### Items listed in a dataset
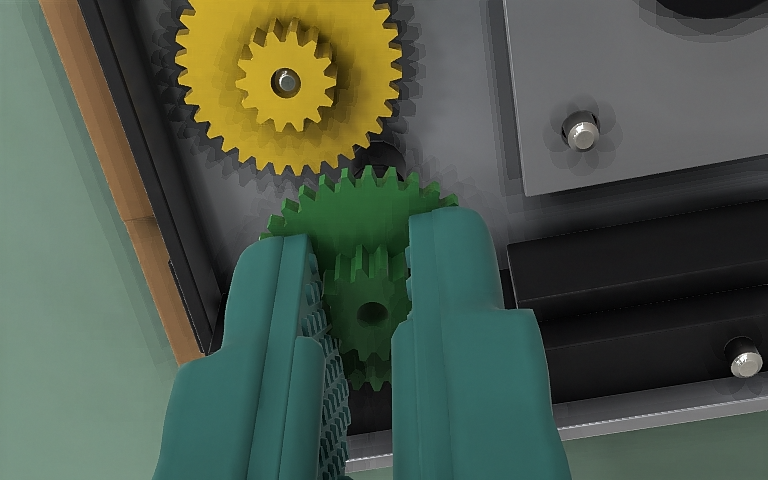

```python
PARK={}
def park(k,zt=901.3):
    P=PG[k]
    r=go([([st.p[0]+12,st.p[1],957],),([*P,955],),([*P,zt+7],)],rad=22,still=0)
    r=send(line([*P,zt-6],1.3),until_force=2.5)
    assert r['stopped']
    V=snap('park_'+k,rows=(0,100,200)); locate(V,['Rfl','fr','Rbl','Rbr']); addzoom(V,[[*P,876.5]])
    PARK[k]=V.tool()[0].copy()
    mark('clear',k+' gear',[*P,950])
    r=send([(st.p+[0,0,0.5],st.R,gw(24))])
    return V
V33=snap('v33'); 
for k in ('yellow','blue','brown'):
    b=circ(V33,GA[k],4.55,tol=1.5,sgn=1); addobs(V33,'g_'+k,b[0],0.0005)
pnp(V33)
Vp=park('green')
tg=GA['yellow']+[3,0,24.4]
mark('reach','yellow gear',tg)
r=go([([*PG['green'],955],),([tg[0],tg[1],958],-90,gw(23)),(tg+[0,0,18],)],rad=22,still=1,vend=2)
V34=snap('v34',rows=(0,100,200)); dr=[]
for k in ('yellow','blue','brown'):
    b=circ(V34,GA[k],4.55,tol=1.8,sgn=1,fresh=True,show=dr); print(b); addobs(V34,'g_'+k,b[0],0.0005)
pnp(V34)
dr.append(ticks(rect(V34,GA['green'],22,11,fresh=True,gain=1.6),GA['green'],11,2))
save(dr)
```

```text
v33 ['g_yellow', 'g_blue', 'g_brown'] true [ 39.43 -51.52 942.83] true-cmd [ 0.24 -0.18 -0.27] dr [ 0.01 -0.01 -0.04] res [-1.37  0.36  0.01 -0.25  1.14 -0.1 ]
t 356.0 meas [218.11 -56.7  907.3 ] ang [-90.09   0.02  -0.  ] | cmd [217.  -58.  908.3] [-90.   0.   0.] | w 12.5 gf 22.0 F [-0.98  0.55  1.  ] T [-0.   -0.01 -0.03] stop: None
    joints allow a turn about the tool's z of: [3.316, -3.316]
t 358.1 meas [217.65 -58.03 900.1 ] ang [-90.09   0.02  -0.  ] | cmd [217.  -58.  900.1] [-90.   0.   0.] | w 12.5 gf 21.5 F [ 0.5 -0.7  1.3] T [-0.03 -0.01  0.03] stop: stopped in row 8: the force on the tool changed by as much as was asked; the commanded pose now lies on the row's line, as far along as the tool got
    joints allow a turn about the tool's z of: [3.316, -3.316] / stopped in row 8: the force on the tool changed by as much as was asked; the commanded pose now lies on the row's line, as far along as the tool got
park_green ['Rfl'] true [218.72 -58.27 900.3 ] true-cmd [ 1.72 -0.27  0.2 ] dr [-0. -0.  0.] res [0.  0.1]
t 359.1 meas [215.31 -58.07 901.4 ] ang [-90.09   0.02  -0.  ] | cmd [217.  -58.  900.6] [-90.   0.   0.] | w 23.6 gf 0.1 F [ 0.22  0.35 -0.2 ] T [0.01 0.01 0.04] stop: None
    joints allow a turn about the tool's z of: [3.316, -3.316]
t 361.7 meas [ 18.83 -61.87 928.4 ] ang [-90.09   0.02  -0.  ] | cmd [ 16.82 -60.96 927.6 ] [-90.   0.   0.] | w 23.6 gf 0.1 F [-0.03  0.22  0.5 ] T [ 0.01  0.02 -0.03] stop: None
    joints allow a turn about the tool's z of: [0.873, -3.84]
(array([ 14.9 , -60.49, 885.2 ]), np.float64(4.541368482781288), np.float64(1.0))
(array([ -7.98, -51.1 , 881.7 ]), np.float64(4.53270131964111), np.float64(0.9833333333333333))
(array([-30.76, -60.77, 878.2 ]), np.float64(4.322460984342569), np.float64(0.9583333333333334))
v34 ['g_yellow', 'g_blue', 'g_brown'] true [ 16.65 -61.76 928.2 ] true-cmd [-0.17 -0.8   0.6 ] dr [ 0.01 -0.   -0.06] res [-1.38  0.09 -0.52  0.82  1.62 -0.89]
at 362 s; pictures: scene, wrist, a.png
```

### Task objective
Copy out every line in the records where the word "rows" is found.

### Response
    V=snap('park_'+k,rows=(0,100,200)); locate(V,['Rfl','fr','Rbl','Rbr']); addzoom(V,[[*P,876.5]])
V34=snap('v34',rows=(0,100,200)); dr=[]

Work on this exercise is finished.